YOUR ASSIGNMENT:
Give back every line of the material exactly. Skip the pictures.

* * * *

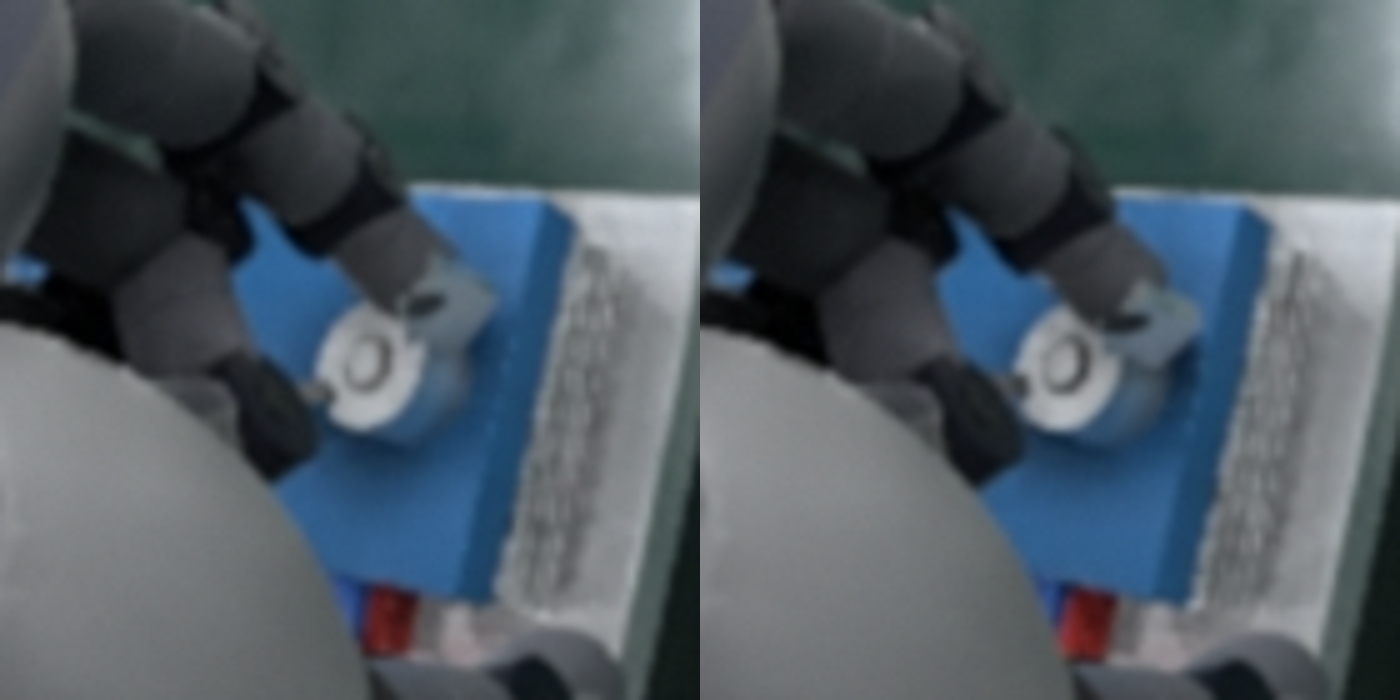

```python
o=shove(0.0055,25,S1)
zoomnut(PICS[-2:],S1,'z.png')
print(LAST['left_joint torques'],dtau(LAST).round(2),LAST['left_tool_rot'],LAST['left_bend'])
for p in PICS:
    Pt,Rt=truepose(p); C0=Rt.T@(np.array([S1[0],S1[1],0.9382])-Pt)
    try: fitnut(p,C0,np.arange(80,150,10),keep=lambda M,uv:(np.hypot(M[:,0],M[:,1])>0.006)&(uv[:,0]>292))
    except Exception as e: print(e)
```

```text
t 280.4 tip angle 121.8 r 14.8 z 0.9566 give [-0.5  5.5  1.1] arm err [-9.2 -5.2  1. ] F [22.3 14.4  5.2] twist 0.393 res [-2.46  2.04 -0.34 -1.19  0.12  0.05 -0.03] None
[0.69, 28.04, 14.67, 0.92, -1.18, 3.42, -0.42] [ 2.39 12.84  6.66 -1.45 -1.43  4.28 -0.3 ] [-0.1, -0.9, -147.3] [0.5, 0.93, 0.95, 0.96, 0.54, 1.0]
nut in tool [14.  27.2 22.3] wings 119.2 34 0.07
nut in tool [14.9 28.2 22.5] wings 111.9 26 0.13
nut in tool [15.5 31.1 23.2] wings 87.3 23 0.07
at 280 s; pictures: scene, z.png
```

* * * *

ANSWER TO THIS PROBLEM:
```python
o=shove(0.0055,25,S1)
zoomnut(PICS[-2:],S1,'z.png')
print(LAST['left_joint torques'],dtau(LAST).round(2),LAST['left_tool_rot'],LAST['left_bend'])
for p in PICS:
    Pt,Rt=truepose(p); C0=Rt.T@(np.array([S1[0],S1[1],0.9382])-Pt)
    try: fitnut(p,C0,np.arange(80,150,10),keep=lambda M,uv:(np.hypot(M[:,0],M[:,1])>0.006)&(uv[:,0]>292))
    except Exception as e: print(e)
```

```text
t 280.4 tip angle 121.8 r 14.8 z 0.9566 give [-0.5  5.5  1.1] arm err [-9.2 -5.2  1. ] F [22.3 14.4  5.2] twist 0.393 res [-2.46  2.04 -0.34 -1.19  0.12  0.05 -0.03] None
[0.69, 28.04, 14.67, 0.92, -1.18, 3.42, -0.42] [ 2.39 12.84  6.66 -1.45 -1.43  4.28 -0.3 ] [-0.1, -0.9, -147.3] [0.5, 0.93, 0.95, 0.96, 0.54, 1.0]
nut in tool [14.  27.2 22.3] wings 119.2 34 0.07
nut in tool [14.9 28.2 22.5] wings 111.9 26 0.13
nut in tool [15.5 31.1 23.2] wings 87.3 23 0.07
at 280 s; pictures: scene, z.png
```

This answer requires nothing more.